Легионер. Пять лет во Французском Иностранном легионе - [117]
— Mon General, je presente Monsieur Simon Murray, Ancien Legionnaire.[100]
Генерал вскочил-таки на ноги, принялся трясти мою руку, едва не оторвав ее, и закидал меня вопросами:
— В каком полку вы служили? Кто был ваш командир?
— Полковник Кайу, — ответил я.
— Ну как же, как же! — оживился генерал. — А до него кто был?
— Полковник Ченнел.
— Подумать только! Старина Ченнел! А до него?
— До Ченнела? Дайте вспомнить… Кажется, Дамюзе. А перед ним был великий Лефор.

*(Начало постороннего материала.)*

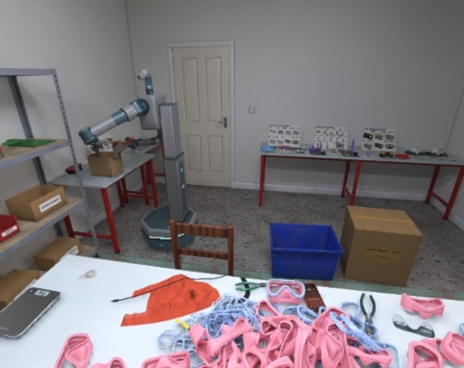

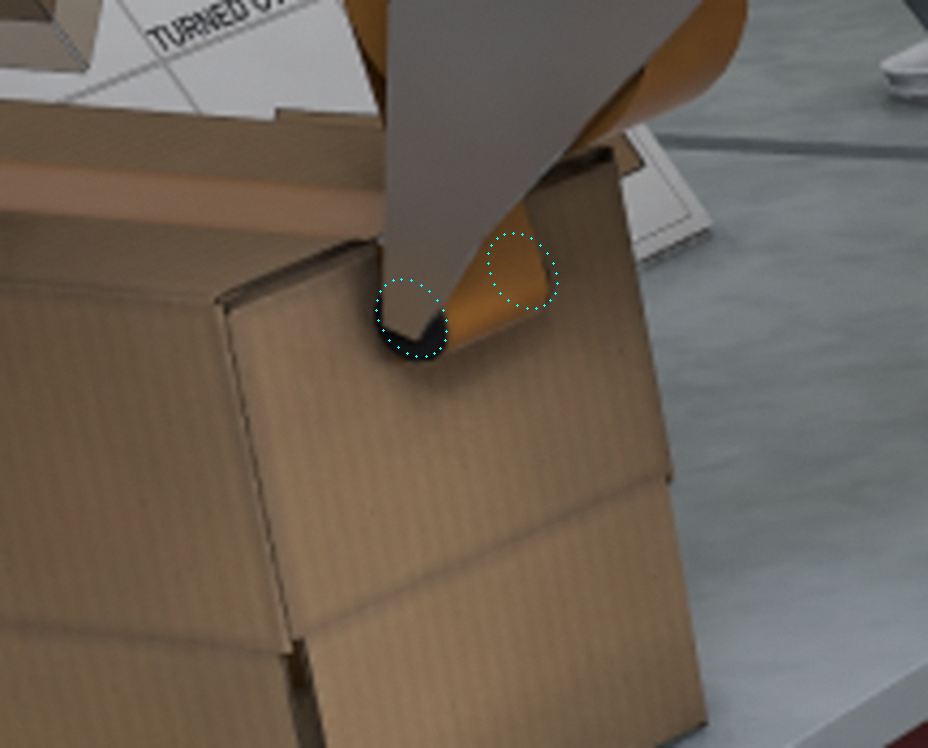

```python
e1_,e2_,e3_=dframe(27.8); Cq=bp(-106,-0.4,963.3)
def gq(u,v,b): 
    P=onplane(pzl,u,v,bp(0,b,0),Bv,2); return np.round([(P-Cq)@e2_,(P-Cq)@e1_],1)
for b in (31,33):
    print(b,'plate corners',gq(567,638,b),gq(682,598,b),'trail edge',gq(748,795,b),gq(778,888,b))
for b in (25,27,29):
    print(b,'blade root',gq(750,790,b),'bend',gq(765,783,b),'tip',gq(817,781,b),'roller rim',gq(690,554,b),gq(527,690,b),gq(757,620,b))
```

— C'est moi! — прогремел он, стуча кулаком себе в грудь. — C'est moi — Lefort![101]
И правда, это был он, в нем можно было узнать того офицера, который поднял полк по тревоге после объявления независимости Алжира. Я вспомнил, какой разброд и неразбериха царили тогда в легионе. Лефор потащил меня в сад, где лаосский военный оркестр вовсю старался, чтобы прием проходил на высшем уровне. К этому моменту взгляды всех собравшихся были прикованы к нам с генералом, и мне хотелось провалиться под землю.

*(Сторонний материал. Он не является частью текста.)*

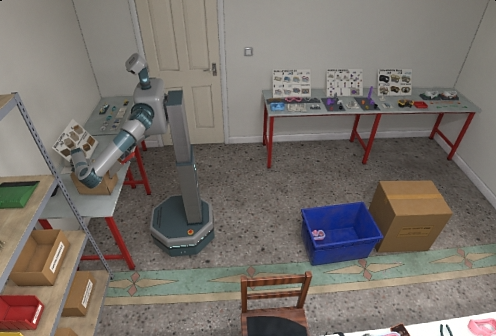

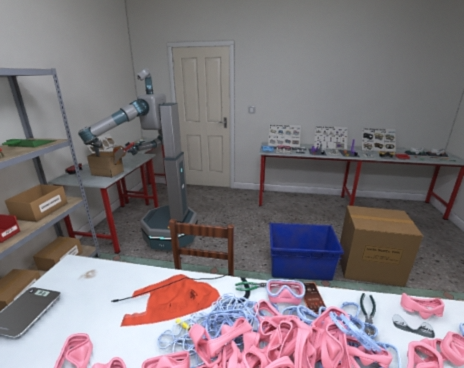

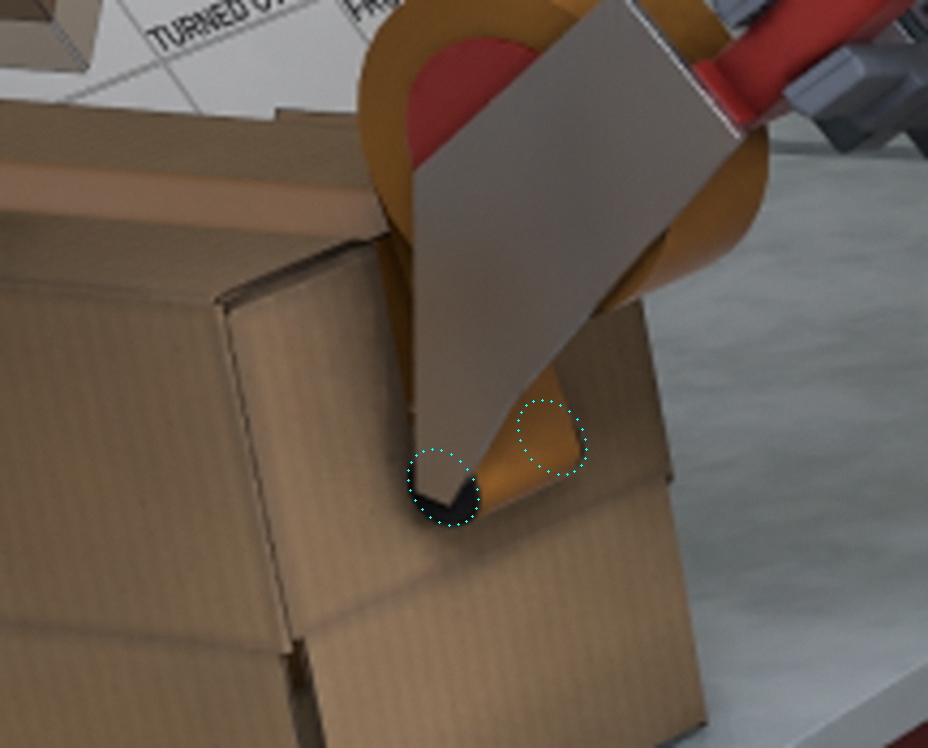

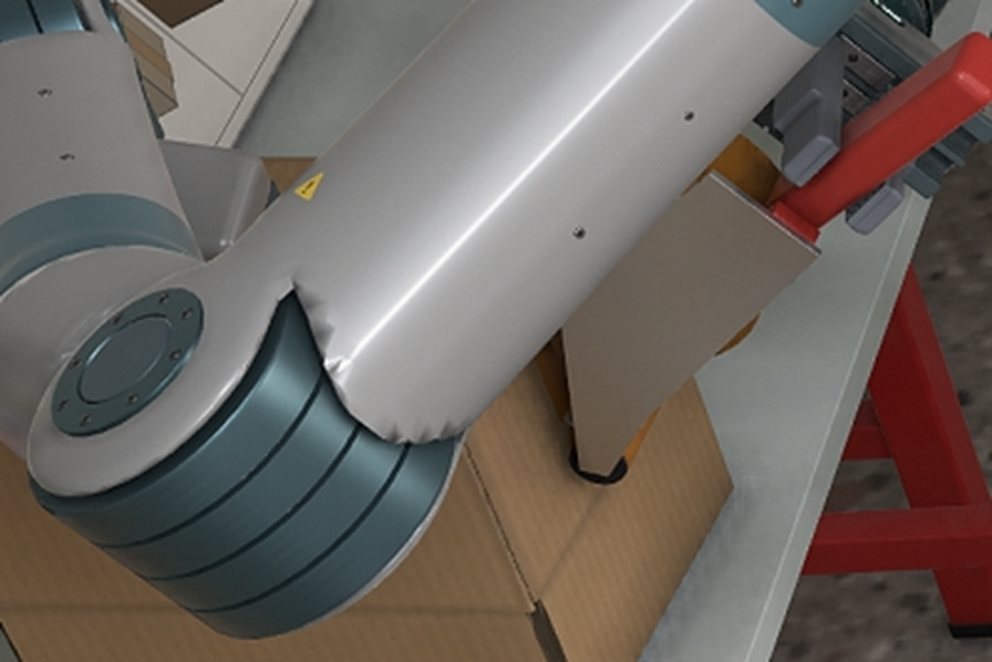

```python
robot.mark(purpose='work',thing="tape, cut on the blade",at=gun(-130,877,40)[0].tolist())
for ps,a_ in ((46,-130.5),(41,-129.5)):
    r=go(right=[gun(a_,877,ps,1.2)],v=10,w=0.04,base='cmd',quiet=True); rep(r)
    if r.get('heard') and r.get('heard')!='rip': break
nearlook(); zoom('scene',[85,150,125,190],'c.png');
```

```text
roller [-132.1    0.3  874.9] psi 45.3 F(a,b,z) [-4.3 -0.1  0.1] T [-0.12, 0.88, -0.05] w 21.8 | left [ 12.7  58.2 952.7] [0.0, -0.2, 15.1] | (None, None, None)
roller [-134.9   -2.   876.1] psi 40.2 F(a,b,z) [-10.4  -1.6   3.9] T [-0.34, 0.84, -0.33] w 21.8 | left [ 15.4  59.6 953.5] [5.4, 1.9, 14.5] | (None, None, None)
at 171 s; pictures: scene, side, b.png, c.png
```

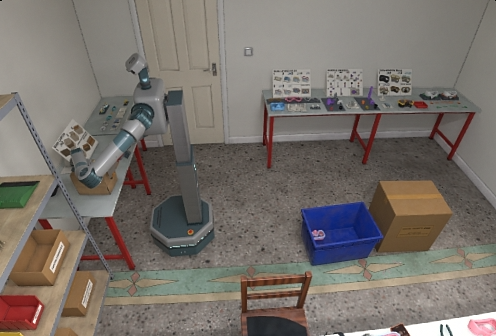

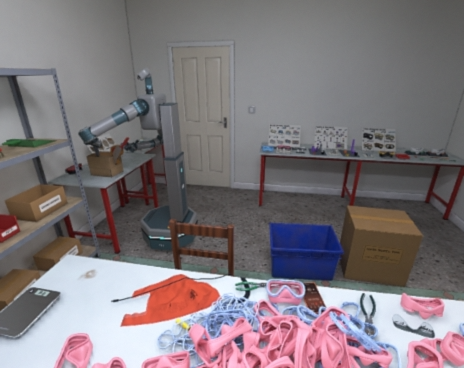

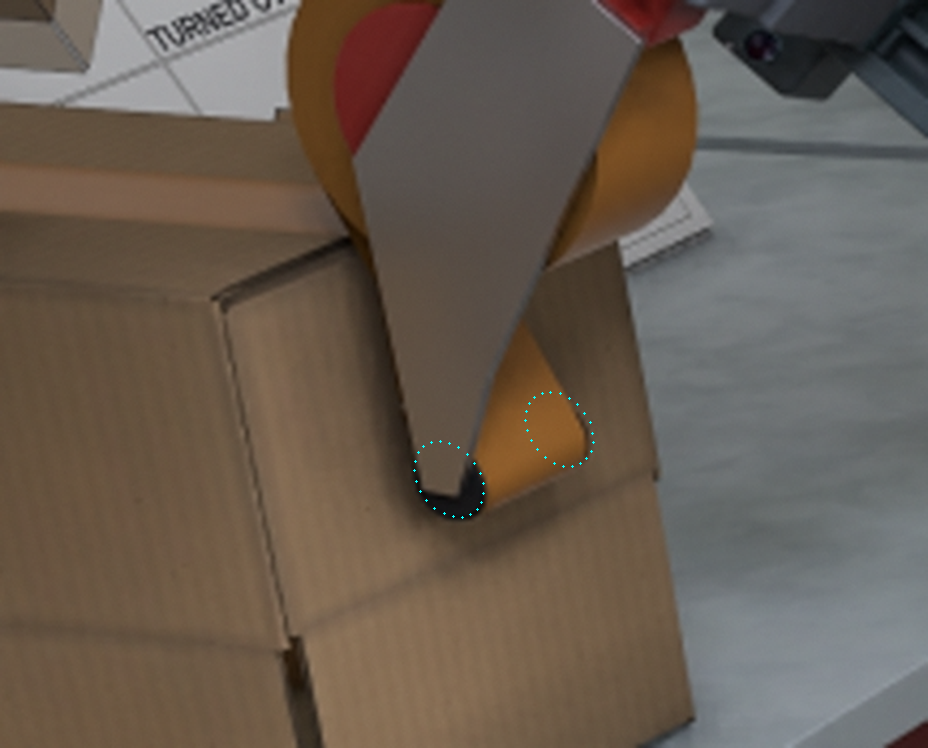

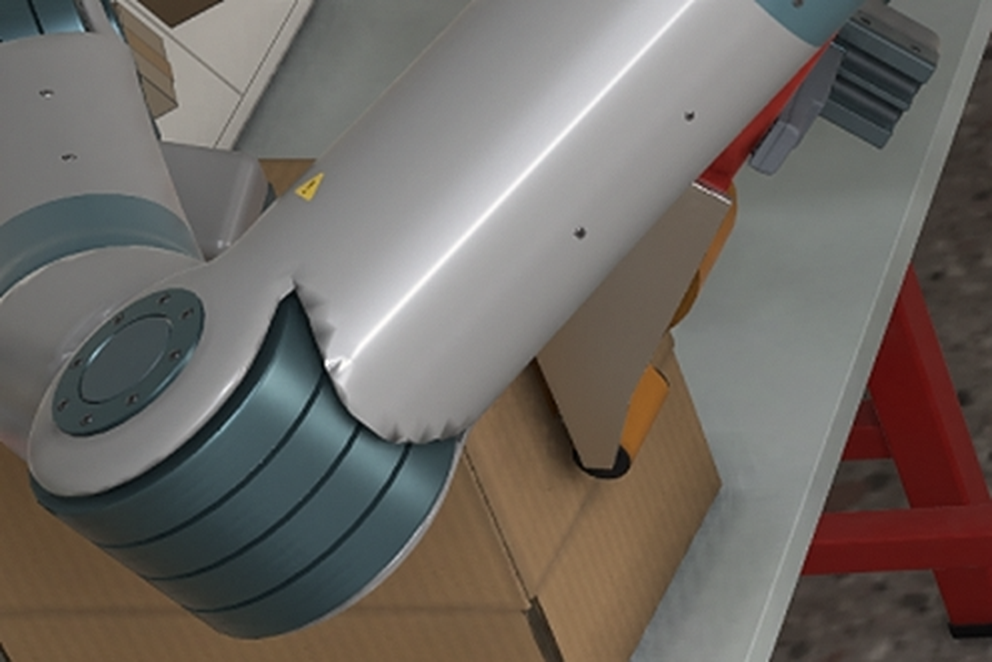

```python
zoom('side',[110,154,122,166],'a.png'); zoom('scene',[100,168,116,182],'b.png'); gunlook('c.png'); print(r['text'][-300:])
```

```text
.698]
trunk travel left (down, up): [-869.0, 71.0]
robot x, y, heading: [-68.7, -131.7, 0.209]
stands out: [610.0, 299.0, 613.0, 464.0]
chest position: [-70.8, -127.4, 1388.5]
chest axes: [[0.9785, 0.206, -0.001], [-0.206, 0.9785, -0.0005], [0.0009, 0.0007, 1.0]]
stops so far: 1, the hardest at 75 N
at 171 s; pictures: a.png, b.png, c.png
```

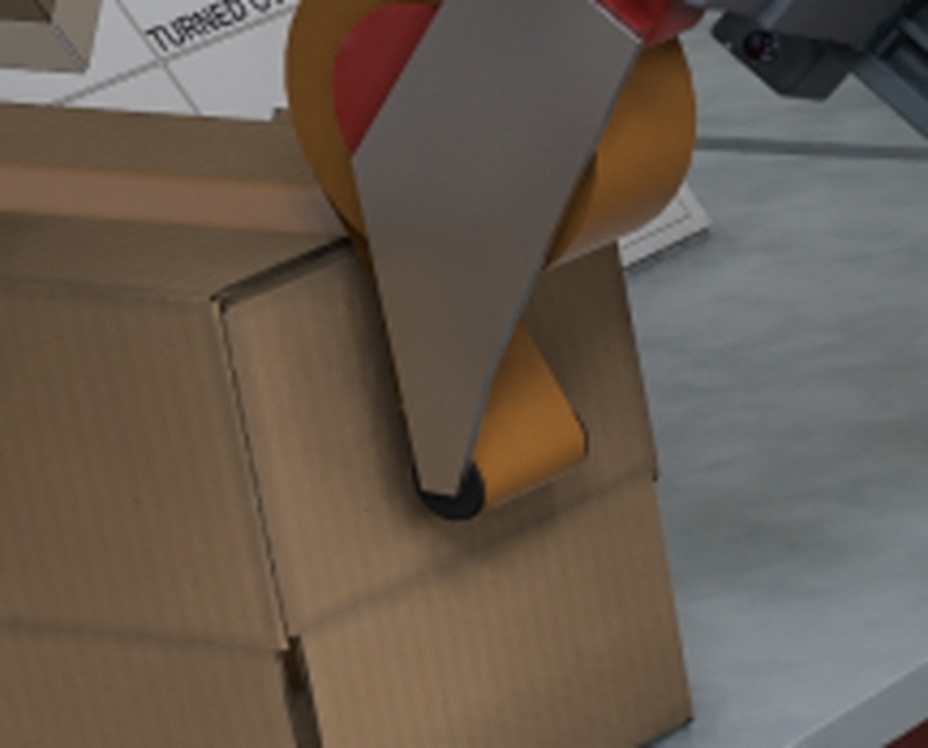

Оркестр явно прошел французскую выучку и выглядел очень импозантно в белой форме с красными беретами. Лефор поставил оркестрантов по стойке «смирно» и велел играть «Ле буден» — «гимн» легиона. Оркестр во всю мощь грянул марш, и я с ужасом увидел, что Лефор тоже вытянулся по стойке «смирно» и салютует мне. Ничего не оставалось, как последовать его примеру. Тут уж все гости столпились вокруг нас, чтобы не пропустить это зрелище.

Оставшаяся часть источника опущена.